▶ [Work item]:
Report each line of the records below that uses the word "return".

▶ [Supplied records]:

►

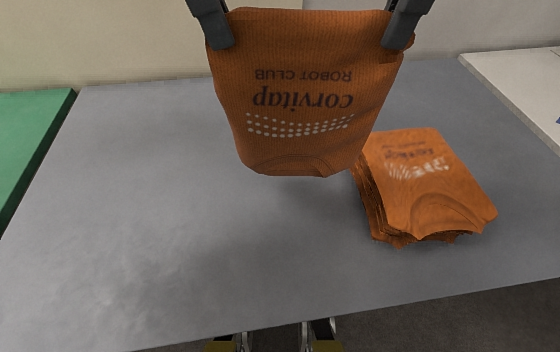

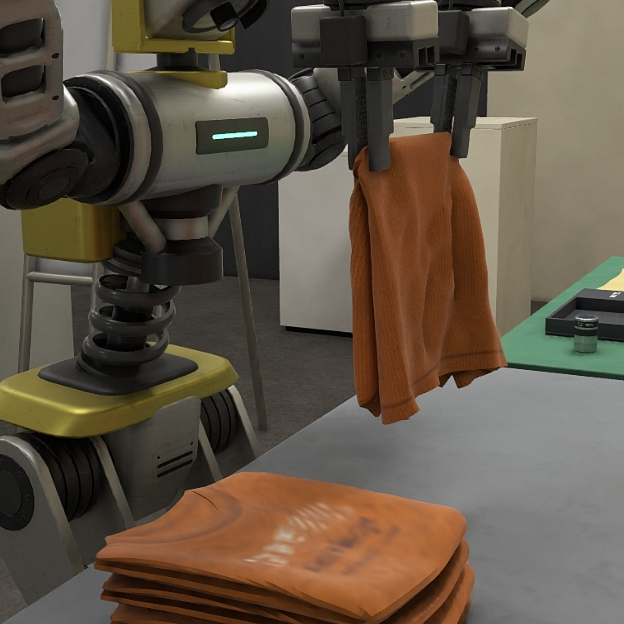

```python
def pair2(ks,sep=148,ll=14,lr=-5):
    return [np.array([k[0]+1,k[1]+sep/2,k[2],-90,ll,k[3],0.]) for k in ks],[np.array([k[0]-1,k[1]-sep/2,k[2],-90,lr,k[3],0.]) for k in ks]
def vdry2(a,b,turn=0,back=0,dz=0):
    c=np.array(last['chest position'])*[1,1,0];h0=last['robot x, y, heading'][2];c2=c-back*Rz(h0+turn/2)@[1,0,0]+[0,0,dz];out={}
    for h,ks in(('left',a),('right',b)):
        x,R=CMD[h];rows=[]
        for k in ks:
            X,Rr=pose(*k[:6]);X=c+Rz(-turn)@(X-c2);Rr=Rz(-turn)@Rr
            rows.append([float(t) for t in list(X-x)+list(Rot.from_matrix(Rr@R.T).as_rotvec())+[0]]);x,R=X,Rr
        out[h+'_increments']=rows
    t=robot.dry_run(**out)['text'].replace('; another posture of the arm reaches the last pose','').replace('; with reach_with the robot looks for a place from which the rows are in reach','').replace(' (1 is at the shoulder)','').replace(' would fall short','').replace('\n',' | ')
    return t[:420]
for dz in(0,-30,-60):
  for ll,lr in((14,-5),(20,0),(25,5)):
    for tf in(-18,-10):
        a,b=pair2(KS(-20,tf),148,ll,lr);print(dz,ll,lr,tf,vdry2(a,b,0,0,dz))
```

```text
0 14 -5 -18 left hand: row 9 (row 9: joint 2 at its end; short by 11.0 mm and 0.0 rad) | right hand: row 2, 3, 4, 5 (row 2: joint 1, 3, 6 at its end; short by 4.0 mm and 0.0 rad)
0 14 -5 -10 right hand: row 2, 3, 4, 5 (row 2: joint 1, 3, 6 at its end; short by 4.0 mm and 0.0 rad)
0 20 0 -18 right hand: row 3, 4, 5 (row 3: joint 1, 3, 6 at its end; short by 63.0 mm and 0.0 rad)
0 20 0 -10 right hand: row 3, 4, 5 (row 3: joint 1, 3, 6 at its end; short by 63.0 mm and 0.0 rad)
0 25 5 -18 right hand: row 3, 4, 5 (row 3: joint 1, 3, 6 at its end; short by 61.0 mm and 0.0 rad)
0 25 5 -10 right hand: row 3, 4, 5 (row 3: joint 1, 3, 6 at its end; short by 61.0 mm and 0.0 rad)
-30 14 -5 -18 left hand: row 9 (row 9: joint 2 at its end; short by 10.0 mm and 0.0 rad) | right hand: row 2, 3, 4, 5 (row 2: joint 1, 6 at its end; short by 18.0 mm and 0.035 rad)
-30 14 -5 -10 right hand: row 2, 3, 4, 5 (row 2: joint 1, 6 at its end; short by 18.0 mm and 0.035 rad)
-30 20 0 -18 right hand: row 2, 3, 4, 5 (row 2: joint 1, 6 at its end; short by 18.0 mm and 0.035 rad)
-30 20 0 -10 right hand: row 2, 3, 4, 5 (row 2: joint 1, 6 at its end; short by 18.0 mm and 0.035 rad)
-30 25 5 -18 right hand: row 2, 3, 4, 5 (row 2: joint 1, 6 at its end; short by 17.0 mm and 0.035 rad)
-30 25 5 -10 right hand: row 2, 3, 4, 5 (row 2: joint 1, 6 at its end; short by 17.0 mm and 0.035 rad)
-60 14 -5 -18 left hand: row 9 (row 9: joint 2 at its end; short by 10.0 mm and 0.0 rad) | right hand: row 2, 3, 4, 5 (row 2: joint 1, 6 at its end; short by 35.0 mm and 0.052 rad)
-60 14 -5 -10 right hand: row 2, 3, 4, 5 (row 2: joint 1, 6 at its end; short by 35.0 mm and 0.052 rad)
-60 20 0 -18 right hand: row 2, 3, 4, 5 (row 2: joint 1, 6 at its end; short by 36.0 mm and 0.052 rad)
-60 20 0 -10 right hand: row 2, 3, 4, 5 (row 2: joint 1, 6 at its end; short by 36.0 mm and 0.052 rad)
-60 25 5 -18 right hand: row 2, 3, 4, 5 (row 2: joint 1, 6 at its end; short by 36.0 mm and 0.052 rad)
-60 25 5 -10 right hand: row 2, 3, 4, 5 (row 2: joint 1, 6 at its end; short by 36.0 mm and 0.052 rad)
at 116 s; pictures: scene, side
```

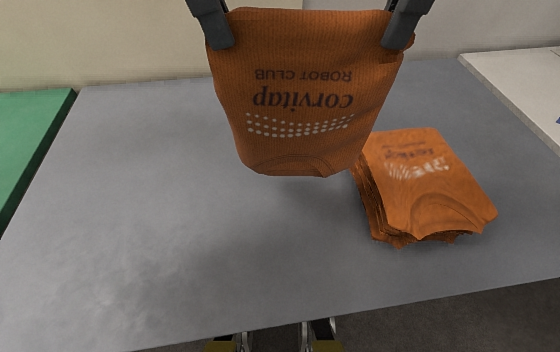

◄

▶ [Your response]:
    return [np.array([k[0]+1,k[1]+sep/2,k[2],-90,ll,k[3],0.]) for k in ks],[np.array([k[0]-1,k[1]-sep/2,k[2],-90,lr,k[3],0.]) for k in ks]
    return t[:420]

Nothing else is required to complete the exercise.